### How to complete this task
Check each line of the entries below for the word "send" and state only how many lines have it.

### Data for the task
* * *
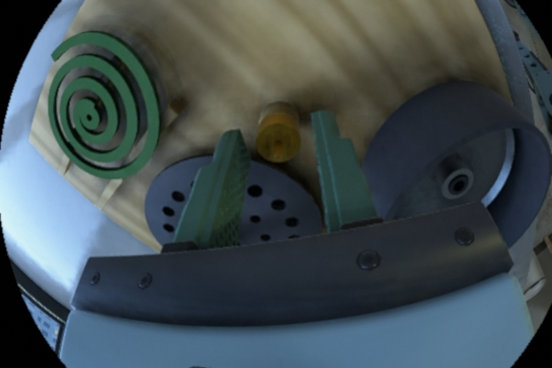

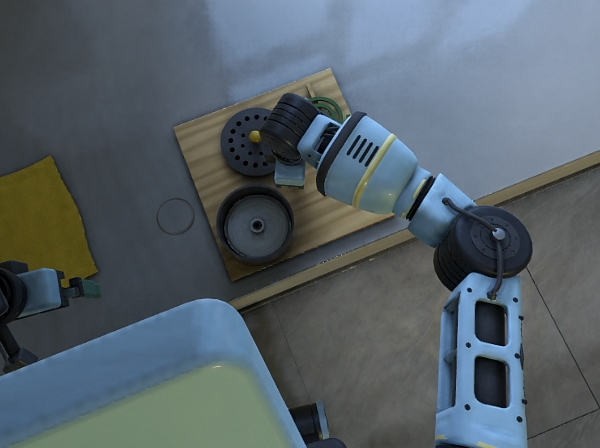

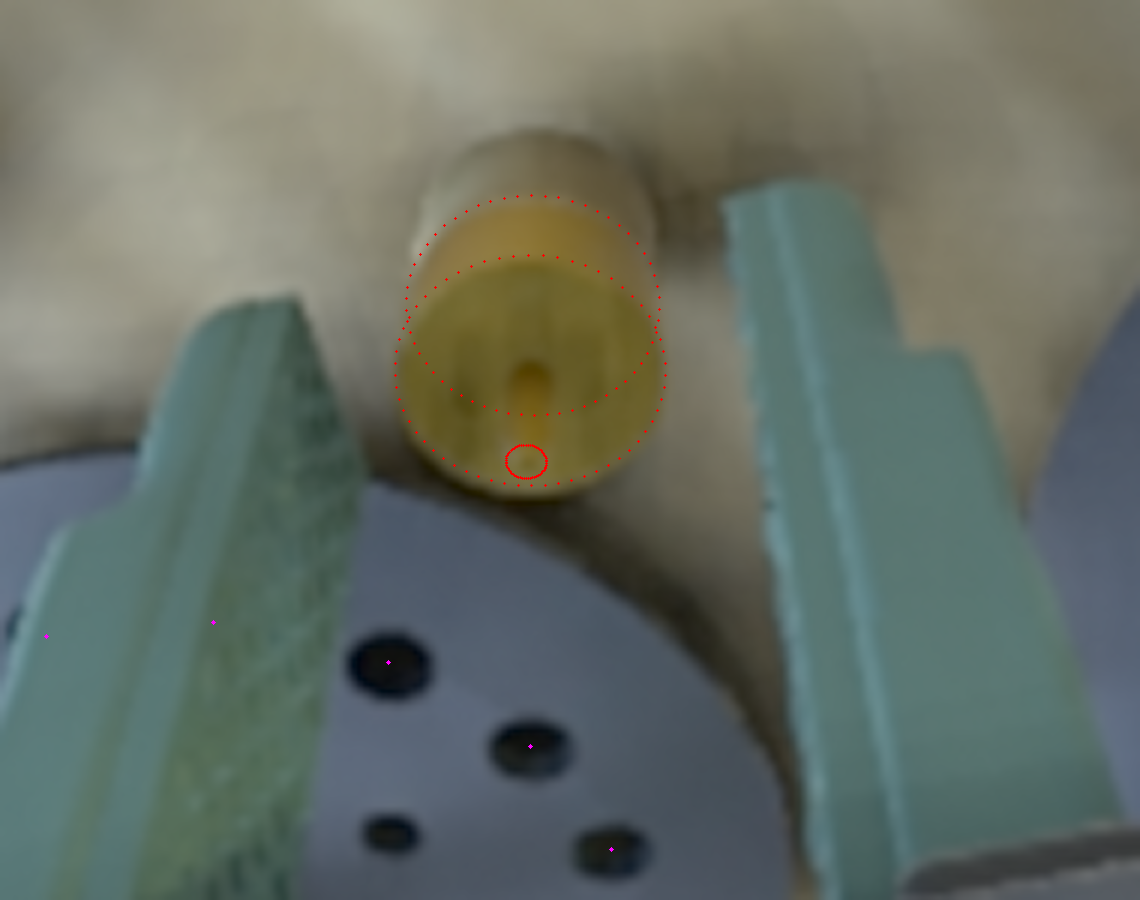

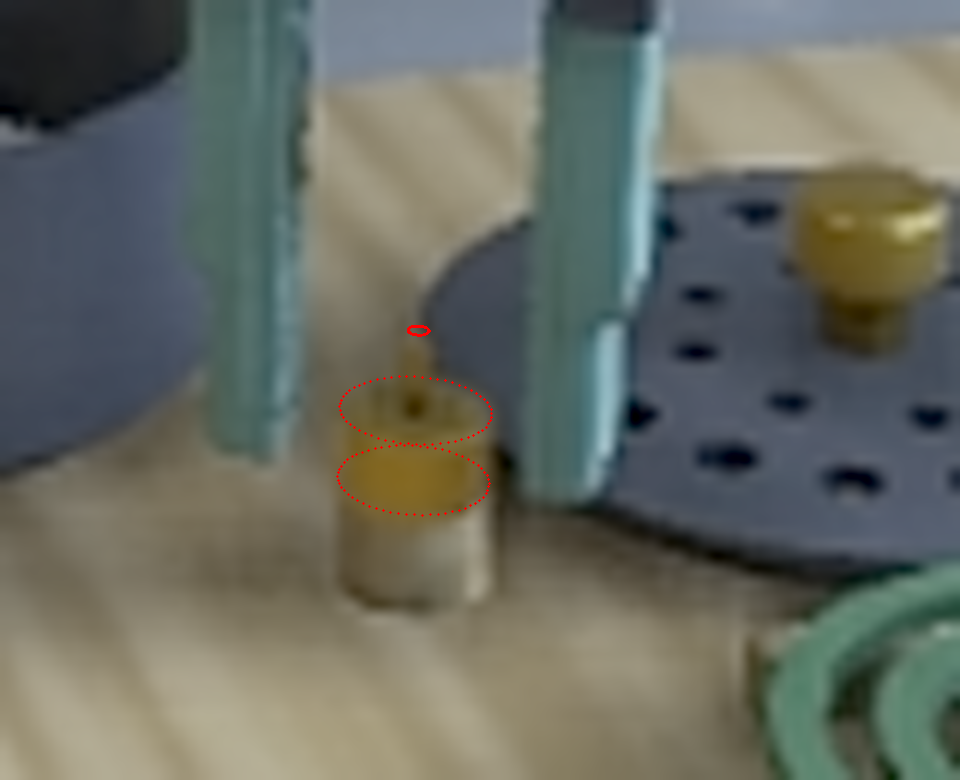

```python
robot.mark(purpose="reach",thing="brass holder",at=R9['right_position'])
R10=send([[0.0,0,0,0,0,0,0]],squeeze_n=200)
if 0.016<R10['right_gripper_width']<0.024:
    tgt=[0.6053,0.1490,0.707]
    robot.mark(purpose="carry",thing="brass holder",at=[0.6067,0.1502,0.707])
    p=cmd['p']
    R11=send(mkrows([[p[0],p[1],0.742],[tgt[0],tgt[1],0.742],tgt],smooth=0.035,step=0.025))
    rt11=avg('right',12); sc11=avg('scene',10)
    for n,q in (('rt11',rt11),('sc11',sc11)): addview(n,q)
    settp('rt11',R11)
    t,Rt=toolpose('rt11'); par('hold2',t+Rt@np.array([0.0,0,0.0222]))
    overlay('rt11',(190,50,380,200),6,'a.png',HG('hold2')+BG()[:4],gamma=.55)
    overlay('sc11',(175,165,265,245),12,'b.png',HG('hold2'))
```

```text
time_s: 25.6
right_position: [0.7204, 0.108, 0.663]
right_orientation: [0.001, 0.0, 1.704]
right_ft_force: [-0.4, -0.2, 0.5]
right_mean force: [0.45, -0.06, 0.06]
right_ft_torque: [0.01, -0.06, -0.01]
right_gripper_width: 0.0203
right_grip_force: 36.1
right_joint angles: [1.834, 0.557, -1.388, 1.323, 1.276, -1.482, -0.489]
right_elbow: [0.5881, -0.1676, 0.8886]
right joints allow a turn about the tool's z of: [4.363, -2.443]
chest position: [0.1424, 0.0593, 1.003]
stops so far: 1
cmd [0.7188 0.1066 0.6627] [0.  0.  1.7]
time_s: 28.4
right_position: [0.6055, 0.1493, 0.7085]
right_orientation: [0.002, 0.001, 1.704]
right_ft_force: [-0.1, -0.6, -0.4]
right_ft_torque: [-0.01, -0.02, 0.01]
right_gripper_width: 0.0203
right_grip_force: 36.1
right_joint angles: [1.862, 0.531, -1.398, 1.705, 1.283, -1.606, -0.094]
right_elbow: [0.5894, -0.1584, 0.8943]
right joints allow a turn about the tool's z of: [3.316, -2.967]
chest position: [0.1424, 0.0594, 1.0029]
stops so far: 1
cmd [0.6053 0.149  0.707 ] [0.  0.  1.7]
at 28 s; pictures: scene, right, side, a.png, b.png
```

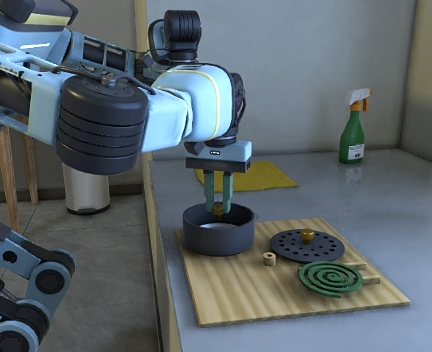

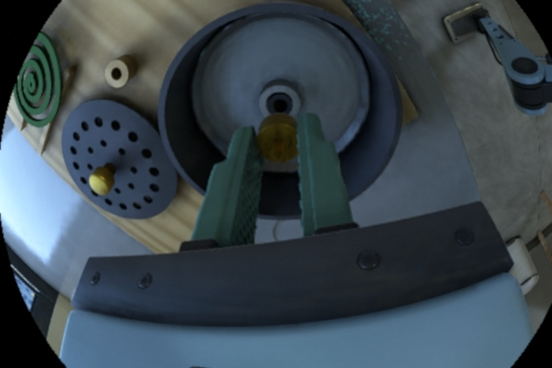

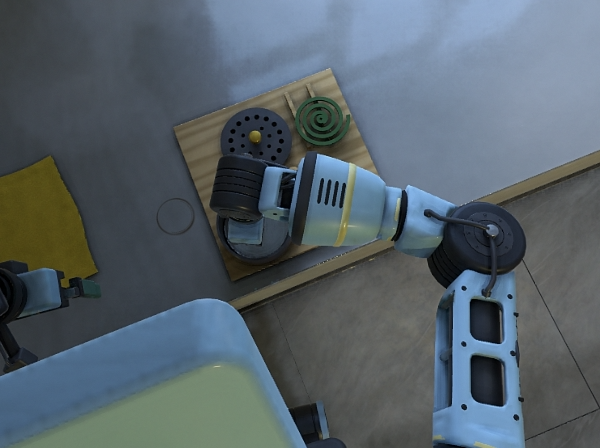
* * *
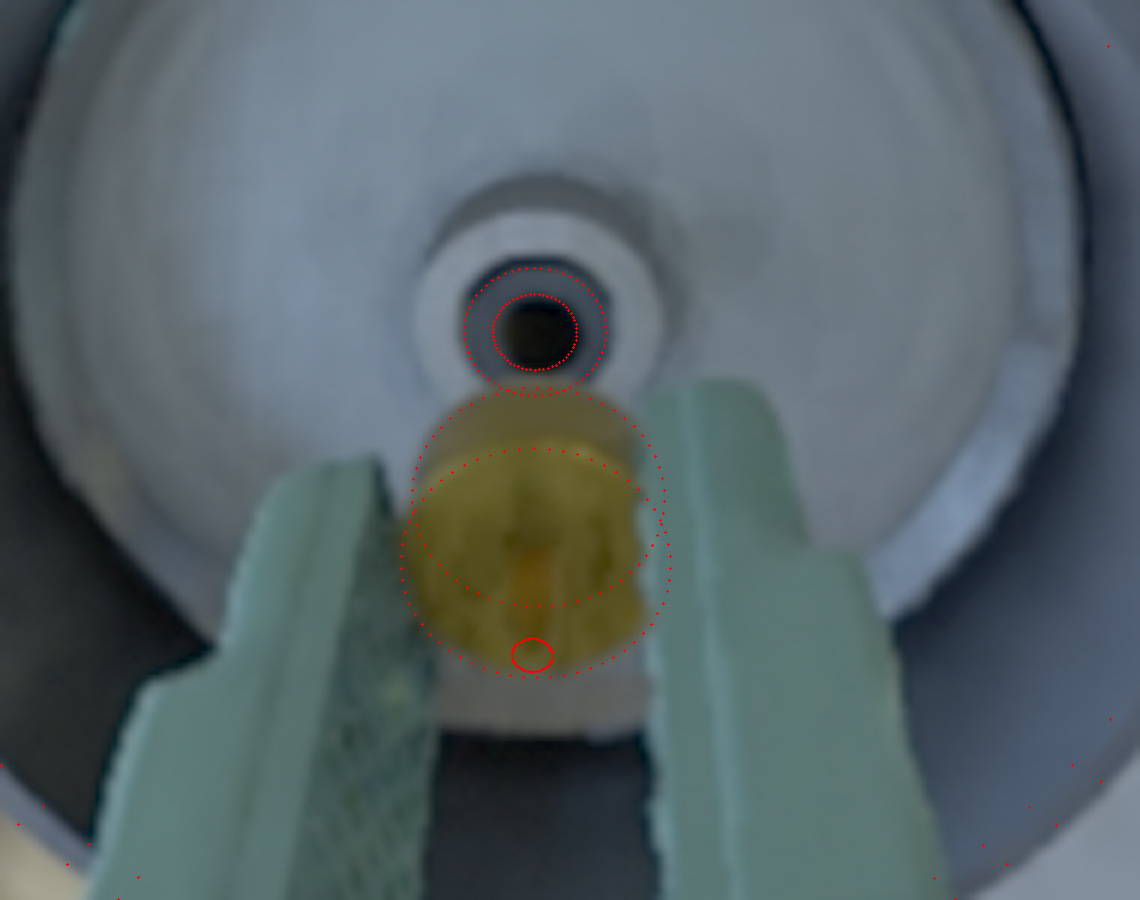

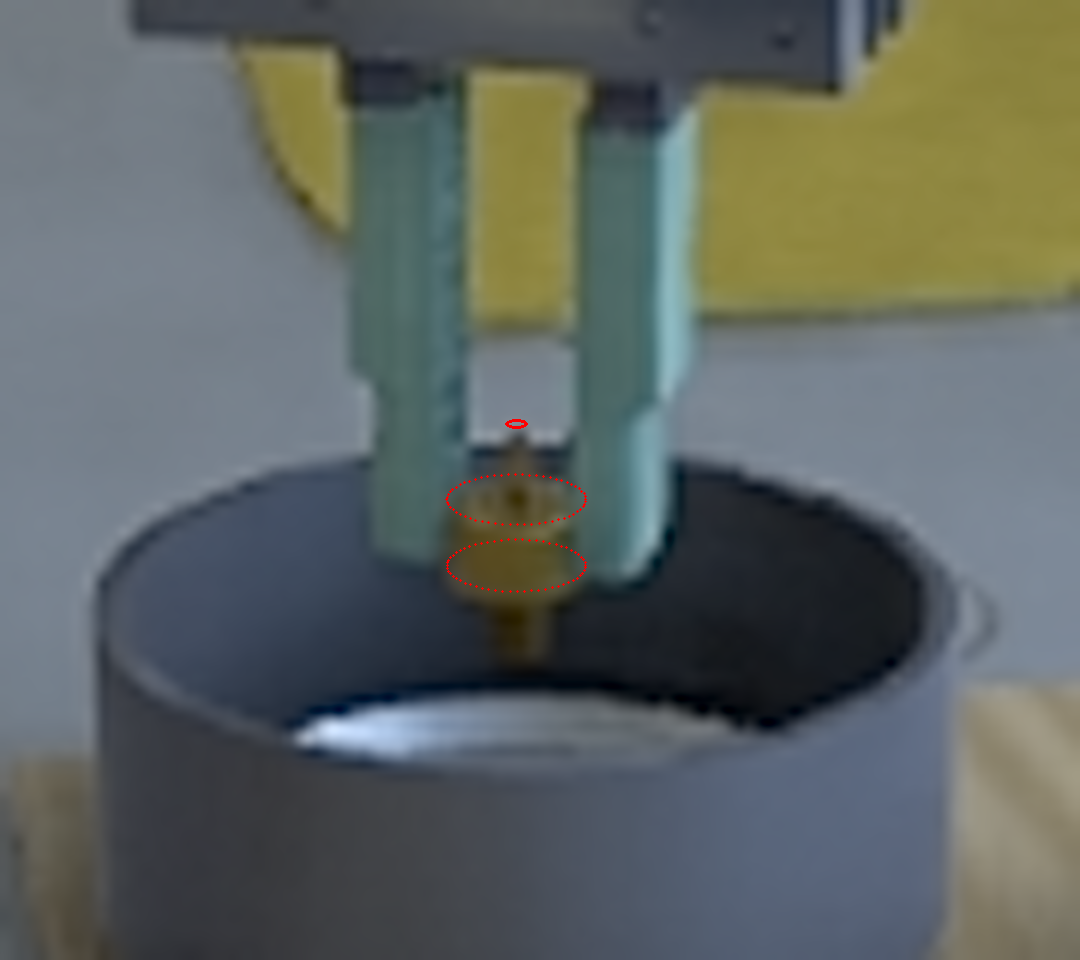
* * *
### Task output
2